DRC-based Hamidah Nabagala (Nabagala) serves as an intermediary for ISIS financial flows in central Africa. Additionally, Nabagala has been accused of funding the October 2021 Kampala bombing, which killed one and injured at least three others. In 2021, Ugandan authorities arrested an ISIS operative that had received funding from Nabagala. She also sought to smuggle her three children out of Uganda to send them to ISIS-affiliate camps in the DRC.
Swalleh, Nabagala, and Gangat are being designated pursuant to E.O. 13224, as amended, for having materially assisted, sponsored, or provided financial, material, or technological support for, or goods or services to or in support of, ISIS, a person whose property and interest in property are blocked pursuant to E.O. 13224.

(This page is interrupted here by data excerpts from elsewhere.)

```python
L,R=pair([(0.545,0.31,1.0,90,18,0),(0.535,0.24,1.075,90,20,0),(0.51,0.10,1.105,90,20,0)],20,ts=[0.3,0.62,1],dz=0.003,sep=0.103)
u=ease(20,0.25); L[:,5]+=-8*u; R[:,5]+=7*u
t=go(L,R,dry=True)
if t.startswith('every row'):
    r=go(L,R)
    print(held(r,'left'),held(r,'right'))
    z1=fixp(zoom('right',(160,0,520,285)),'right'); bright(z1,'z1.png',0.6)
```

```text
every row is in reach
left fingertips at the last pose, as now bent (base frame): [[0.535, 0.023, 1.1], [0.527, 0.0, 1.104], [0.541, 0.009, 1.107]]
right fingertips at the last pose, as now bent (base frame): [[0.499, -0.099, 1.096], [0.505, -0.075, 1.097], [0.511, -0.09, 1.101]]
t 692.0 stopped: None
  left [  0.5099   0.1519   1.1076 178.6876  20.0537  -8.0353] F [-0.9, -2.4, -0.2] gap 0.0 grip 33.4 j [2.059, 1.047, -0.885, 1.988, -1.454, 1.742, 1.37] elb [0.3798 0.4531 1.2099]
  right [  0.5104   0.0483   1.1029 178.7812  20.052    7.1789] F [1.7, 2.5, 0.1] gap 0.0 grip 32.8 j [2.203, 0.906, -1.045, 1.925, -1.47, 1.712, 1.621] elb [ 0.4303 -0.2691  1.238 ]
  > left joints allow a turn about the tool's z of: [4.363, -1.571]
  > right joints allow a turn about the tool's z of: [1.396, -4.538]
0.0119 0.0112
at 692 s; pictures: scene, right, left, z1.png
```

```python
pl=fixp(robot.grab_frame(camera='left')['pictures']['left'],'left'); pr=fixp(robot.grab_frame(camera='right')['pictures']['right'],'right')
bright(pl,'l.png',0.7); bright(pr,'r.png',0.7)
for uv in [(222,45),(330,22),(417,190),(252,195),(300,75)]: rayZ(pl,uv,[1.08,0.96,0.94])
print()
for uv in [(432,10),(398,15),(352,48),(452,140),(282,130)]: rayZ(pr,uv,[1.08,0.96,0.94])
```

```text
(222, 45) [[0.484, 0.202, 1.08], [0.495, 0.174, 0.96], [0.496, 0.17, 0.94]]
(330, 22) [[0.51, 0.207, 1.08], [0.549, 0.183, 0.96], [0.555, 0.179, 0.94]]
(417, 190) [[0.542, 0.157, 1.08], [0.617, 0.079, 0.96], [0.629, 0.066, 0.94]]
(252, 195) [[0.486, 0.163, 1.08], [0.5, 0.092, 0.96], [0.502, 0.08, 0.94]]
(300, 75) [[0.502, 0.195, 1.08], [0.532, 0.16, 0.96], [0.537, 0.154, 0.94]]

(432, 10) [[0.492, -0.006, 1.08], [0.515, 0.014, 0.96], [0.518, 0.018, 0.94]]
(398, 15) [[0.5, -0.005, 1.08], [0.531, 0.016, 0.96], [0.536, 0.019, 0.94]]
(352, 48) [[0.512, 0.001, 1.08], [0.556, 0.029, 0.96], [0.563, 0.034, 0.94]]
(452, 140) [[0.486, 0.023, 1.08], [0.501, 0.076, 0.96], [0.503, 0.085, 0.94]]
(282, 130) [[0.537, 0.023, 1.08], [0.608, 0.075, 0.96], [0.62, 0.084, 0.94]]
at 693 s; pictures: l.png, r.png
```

Sanctioned parties’ assets in the U.S. officially frozen
As a result of the July 23 sanctions, all property and interests in property of the named individuals, and of any entities that are owned, directly or indirectly, 50 percent or more by them, individually, or with other blocked persons, that are in the United States or in the possession or control of U.S. persons must be blocked and reported to the Treasury Department’s Office of Foreign Assets Control (OFAC). OFAC’s regulations prohibit all dealings by U.S. persons or within the United States (including transactions transiting the United States) that involve any property or interests in property of designated or blocked persons.
U.S. persons must comply with OFAC regulations, including all U.S. citizens and permanent resident aliens regardless of where they are located, all persons within the United States, and all U.S.- incorporated entities and their foreign branches. Non-U.S. persons are also subject to certain OFAC prohibitions. Violations of OFAC regulations may result in civil or criminal penalties.